Wang Jing, Li Hong-Yan, Wang Hu-Shan, Su Zhen-Bo
Department of Respiratory Medicine, China-Japan Union Hospital of Jilin University, Changchun, China.
Department of Infections, China-Japan Union Hospital of Jilin University, Changchun, China.
Cell Physiol Biochem. 2018;51(2):692-710. doi: 10.1159/000495327. Epub 2018 Nov 21.
BACKGROUND/AIMS: Chronic respiratory conditions continue to plague millions of people worldwide. We aimed to elucidate the detailed mechanisms of microRNA-485 (miR-485) in airway smooth muscle cell (ASMC) proliferation and apoptosis in chronic asthmatic mice.

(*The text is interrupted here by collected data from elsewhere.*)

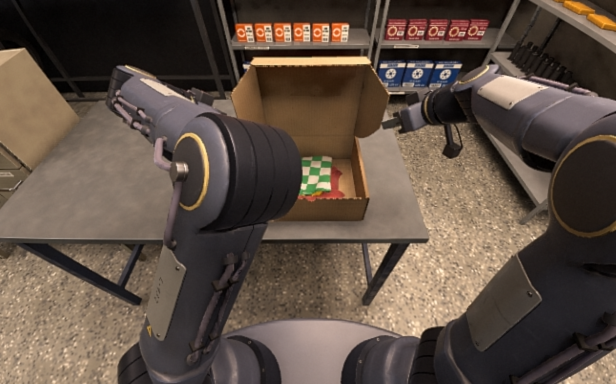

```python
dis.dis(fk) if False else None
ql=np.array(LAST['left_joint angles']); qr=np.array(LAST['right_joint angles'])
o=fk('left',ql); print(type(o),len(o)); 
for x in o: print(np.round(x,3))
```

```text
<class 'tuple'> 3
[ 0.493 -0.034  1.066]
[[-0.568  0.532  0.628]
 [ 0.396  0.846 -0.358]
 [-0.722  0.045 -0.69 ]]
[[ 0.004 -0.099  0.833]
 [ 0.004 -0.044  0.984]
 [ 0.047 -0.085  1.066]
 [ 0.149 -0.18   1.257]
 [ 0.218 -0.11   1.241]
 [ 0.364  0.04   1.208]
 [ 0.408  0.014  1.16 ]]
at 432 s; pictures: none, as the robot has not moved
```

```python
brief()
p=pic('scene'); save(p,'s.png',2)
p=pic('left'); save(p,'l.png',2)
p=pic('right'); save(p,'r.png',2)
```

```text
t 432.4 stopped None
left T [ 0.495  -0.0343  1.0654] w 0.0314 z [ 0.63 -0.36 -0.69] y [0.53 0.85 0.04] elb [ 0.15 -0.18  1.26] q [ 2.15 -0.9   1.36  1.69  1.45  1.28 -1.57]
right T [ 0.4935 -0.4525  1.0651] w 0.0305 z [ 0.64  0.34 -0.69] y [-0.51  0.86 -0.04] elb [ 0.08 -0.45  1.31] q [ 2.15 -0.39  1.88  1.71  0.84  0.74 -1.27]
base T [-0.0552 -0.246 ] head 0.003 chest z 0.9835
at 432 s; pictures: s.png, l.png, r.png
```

A mouse model of chronic asthma was established. Ovalbumin was used to induce chronic asthma in the mice. The levels of transforming growth factor β (TGF-β), interleukin (IL)-4, IL-5, IL-13 and IL-17 in bronchoalveolar lavage fluid in mice were measured by enzyme-linked immunoassays (ELISAs). ASMCs were transfected with miR-485 mimic, miR-485 inhibitor and siRNA-Smurf2. The reverse transcription quantitative polymerase chain reaction (RT-qPCR) and western blot analyses were applied to detect the mRNA and protein levels of Smurf2, α-SMA, TGF-β1 and decapentaplegic homolog (Smads). The MTT assay was utilized for cell proliferation, while flow cytometry was conducted to assess cell cycle distribution and apoptosis.

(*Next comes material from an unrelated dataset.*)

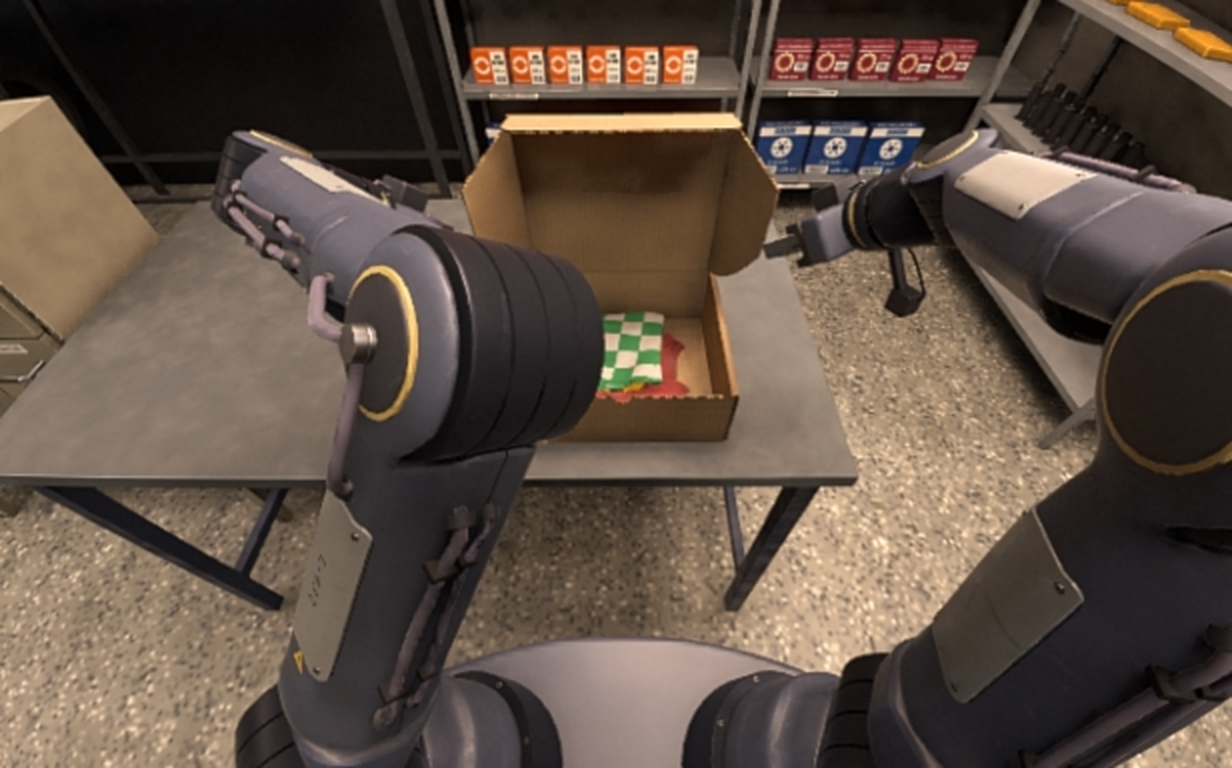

Lower expression of miR-485 and higher expression levels of TGF-β1, IL-4, IL-5, IL-13 and IL-17 were detected in mice with chronic asthma. Smurf2 was identified as the target gene of miR-485. Upregulation of miR-485 mimic and downregulation of Smurf2 decreased expression levels of Smurf2, α-SMA, TGF-β1 and Smad3, inhibited cell proliferation and increased apoptosis, while contrary results were observed in ASMCs transfected with miR-485 inhibitor.
Overexpressed miR-485 inhibits cell proliferation and promotes apoptosis of ASMCs through the Smurf2-mediated TGF-β/Smads signaling pathway in mice with chronic asthma.
背景/目的:慢性呼吸道疾病继续困扰着全球数百万人。我们旨在阐明微小RNA-485(miR-485)在慢性哮喘小鼠气道平滑肌细胞(ASMC)增殖和凋亡中的详细机制。
建立慢性哮喘小鼠模型。用卵清蛋白诱导小鼠慢性哮喘。通过酶联免疫吸附测定(ELISA)测量小鼠支气管肺泡灌洗液中转化生长因子β(TGF-β)、白细胞介素(IL)-4、IL-5、IL-13和IL-17的水平。用miR-485模拟物、miR-485抑制剂和siRNA-Smurf2转染ASMC。应用逆转录定量聚合酶链反应(RT-qPCR)和蛋白质印迹分析检测Smurf2、α-平滑肌肌动蛋白(α-SMA)、TGF-β1和果蝇蛋白(Smads)的mRNA和蛋白质水平。采用MTT法检测细胞增殖,同时进行流式细胞术评估细胞周期分布和凋亡。
在慢性哮喘小鼠中检测到miR-485表达降低,TGF-β1、IL-4、IL-5、IL-13和IL-17表达水平升高。Smurf2被鉴定为miR-485的靶基因。miR-485模拟物上调和Smurf2下调降低了Smurf2、α-SMA、TGF-β1和Smad3的表达水平,抑制细胞增殖并增加凋亡,而在转染miR-485抑制剂的ASMC中观察到相反的结果。
在慢性哮喘小鼠中,过表达的miR-485通过Smurf2介导的TGF-β/Smads信号通路抑制ASMC增殖并促进其凋亡。